Non-energy Emissions from Industry

This page is about process emissions from industry. These are emissions that are direct byproducts of chemical transformations in industrial processes – not from the use of energy to power industrial processes. (We discuss energy use in industry on a separate page.)

The vast majority of industrial process emissions come from just two processes, hydrogen production and cement production.

Hydrogen

The world produces 90 million metric tons of hydrogen each year. Right now, the large majority of this is “grey” hydrogen, produced from fossil methane gas through steam methane reformation. (The “colors” of hydrogen refer to the way that it is made, not to the product itself. All hydrogen gas is the same.)  In this process, high temperature steam splits the carbon atoms from the hydrogen in methane (CH₄). The carbon atoms combine with oxygen to create carbon dioxide (CO₂), which is released into the atmosphere. Most hydrogen used today is grey because, until the war in Ukraine, methane gas was cheap, and so this has been the cheapest way to produce hydrogen in most parts of the world. (In some places, it is cheaper to produce it from coal or from petroleum, through even more polluting processes.)

The most straightforward way to produce hydrogen without CO₂ emissions is to use an electrolyzer to run an electric current through water (H₂O), splitting the hydrogen from the oxygen, producing pure hydrogen gas and pure oxygen. If zero-carbon electricity is used, then the entire process emits no GHGs. Until recently, this “green” hydrogen was five to six times more expensive than grey. However, that is changing quickly, for three reasons:

1. The main upfront (capital expenditure or “capex”) cost of producing green hydrogen is the cost of electrolyzers. This is a technology on a learning curve, which means that the cost per unit declines at a fixed rate with every doubling of capacity. Until recently, the market for hydrogen electrolyzers was small and growing slowly, so prices were decreasing slowly. But in the last two years, governments and companies around the world have announced massive investments in green hydrogen production – so that the market is now set to grow 6000% by 2031. This will drive the cost of electrolyzers down the learning curve at unprecedented speeds.
2. The main operating expenses (“opex”) for green hydrogen production is the cost of renewable electricity. This, too, is on a learning curve, and so its cost has been plummeting and will continue to do so. Moreover, because hydrogen can be stored, it can be generated with variable renewable energy, like wind and solar, at times when the supply of electricity is greater than demand, so that the electricity is close to free. This is the plan behind the ACES Delta project being built in Utah: green hydrogen will be produced with cheap, excess renewable electricity when it is available, and stored in giant underground salt caverns until it is needed.
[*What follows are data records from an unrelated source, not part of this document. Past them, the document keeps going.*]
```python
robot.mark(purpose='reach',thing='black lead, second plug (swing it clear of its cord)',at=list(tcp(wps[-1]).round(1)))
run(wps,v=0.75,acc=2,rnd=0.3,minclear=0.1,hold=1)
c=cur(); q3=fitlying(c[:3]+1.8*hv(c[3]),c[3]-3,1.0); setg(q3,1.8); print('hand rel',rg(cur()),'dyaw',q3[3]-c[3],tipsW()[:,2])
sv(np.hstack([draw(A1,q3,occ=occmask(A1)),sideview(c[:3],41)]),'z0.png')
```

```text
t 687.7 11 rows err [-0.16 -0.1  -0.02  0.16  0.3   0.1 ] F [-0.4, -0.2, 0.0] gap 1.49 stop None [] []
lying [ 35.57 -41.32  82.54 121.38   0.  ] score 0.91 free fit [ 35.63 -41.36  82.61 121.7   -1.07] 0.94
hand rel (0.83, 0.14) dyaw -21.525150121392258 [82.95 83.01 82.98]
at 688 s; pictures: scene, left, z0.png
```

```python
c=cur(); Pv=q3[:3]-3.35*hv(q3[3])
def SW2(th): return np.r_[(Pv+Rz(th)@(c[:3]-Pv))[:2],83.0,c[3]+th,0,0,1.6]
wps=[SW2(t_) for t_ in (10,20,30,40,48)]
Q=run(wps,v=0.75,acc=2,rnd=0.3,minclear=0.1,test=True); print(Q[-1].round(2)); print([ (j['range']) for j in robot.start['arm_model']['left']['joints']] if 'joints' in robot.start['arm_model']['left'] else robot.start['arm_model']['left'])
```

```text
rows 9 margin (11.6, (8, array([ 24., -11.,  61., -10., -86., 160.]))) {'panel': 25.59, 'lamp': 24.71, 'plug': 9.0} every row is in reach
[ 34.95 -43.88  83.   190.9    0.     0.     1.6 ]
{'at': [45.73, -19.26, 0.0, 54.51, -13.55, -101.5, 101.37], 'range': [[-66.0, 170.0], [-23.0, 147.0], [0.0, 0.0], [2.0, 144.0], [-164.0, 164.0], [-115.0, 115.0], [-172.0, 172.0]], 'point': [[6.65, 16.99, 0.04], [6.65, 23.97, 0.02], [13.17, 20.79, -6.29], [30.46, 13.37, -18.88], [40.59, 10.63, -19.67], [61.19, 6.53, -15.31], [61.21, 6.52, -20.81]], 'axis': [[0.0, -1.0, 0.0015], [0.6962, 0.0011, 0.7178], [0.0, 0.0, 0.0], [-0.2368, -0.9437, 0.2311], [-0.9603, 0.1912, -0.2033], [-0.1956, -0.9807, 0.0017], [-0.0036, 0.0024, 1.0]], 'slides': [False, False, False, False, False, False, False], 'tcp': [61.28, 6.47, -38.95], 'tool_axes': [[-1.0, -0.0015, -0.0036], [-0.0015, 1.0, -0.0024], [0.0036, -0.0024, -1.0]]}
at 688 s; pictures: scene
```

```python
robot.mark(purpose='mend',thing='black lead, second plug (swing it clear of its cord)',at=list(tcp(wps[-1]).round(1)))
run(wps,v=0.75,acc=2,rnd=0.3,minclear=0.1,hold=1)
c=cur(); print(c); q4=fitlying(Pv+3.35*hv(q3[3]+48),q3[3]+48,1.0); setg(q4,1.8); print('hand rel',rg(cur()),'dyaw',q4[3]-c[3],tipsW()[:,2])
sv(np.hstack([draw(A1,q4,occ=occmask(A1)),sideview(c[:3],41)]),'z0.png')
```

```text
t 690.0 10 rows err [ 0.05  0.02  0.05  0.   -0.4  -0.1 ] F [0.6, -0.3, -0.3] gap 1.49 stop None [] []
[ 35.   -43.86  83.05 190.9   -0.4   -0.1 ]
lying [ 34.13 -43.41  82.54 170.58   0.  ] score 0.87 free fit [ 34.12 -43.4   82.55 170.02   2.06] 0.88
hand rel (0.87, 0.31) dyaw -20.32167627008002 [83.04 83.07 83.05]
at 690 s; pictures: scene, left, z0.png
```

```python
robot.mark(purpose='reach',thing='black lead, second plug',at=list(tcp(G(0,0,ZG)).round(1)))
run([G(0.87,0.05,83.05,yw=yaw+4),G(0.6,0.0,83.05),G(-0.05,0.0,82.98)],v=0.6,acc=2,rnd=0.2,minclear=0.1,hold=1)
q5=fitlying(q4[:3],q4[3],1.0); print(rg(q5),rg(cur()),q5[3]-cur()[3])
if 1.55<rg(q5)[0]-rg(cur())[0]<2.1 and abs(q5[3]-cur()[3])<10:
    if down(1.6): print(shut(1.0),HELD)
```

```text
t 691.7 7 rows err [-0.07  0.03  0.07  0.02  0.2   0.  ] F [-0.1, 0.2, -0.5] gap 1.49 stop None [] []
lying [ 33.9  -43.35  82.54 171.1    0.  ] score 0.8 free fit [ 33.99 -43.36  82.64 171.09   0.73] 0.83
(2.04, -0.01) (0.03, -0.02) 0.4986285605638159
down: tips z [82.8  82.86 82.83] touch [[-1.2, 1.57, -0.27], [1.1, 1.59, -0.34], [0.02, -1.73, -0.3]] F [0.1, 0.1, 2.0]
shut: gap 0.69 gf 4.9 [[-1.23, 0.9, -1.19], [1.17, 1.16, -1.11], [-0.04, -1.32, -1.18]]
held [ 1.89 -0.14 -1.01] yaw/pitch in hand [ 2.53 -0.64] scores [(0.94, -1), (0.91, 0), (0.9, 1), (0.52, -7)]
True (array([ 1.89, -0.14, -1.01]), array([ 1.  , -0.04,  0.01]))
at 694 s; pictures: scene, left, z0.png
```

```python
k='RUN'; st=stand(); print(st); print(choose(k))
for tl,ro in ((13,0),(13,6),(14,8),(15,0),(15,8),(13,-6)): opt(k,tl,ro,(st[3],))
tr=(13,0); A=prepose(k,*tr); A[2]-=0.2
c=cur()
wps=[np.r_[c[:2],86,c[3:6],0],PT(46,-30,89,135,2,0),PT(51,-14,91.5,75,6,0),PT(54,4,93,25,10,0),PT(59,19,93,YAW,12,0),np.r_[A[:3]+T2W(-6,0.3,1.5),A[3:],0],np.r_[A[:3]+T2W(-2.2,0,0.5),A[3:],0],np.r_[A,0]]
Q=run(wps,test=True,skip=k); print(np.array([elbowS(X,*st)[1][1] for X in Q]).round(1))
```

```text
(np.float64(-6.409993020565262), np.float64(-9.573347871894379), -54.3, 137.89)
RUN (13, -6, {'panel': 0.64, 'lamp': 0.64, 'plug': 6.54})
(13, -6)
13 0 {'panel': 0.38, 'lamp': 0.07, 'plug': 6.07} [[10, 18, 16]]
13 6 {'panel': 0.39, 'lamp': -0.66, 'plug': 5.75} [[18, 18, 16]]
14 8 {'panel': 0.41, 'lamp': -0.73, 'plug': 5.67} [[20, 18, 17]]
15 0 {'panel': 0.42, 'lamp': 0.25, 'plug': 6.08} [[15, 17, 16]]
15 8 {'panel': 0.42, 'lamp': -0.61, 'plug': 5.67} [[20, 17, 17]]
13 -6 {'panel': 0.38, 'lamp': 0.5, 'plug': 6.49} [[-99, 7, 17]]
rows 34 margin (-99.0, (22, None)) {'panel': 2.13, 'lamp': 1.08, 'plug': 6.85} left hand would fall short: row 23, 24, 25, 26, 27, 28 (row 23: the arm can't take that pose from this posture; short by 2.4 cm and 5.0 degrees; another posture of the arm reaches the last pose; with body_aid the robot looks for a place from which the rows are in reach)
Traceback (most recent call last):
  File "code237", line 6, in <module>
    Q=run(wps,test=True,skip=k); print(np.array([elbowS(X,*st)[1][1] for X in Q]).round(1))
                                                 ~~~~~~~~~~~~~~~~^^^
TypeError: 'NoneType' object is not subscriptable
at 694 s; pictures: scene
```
⇒ Listen to this discussion of the ACES Delta project with Jigar Shah, director of the Department of Energy Loan Programs Office

3. The Russian invasion of Ukraine increased the price of methane dramatically in many parts of the world – and by a full 700% in Europe. The price has since come back down; but while it was high, hydrogen produced from methane was no longer a bargain. Even now that methane prices have come down, this episode was a powerful reminder that fossil fuel prices are volatile and unpredictable in a way that electricity from renewable sources is not.

Electrolysis is not the only possible way to make hydrogen with lower GHG emissions. One alternative is to produce hydrogen from methane with steam methane reformation, but then to capture most of the resulting CO₂ and pump it into geological formations where it can be permanently stored. (See our discussion of Carbon Capture, Utilization and Storage, or CCUS, in the page on Energy Use in Industry.) This process will never be zero-carbon, because uncombusted methane always leaks when it is extracted, compressed, and transported – and this “fugitive methane” is an extremely powerful greenhouse gas. The oil and gas industry has nonetheless heavily promoted so-called “blue” hydrogen made in this way as a lower-carbon bridge, until green hydrogen becomes affordable. However, when the war in Ukraine drove up the price of methane, it showed that the window of time in which hydrogen from methane is consistently the cheapest option has already begun to close. 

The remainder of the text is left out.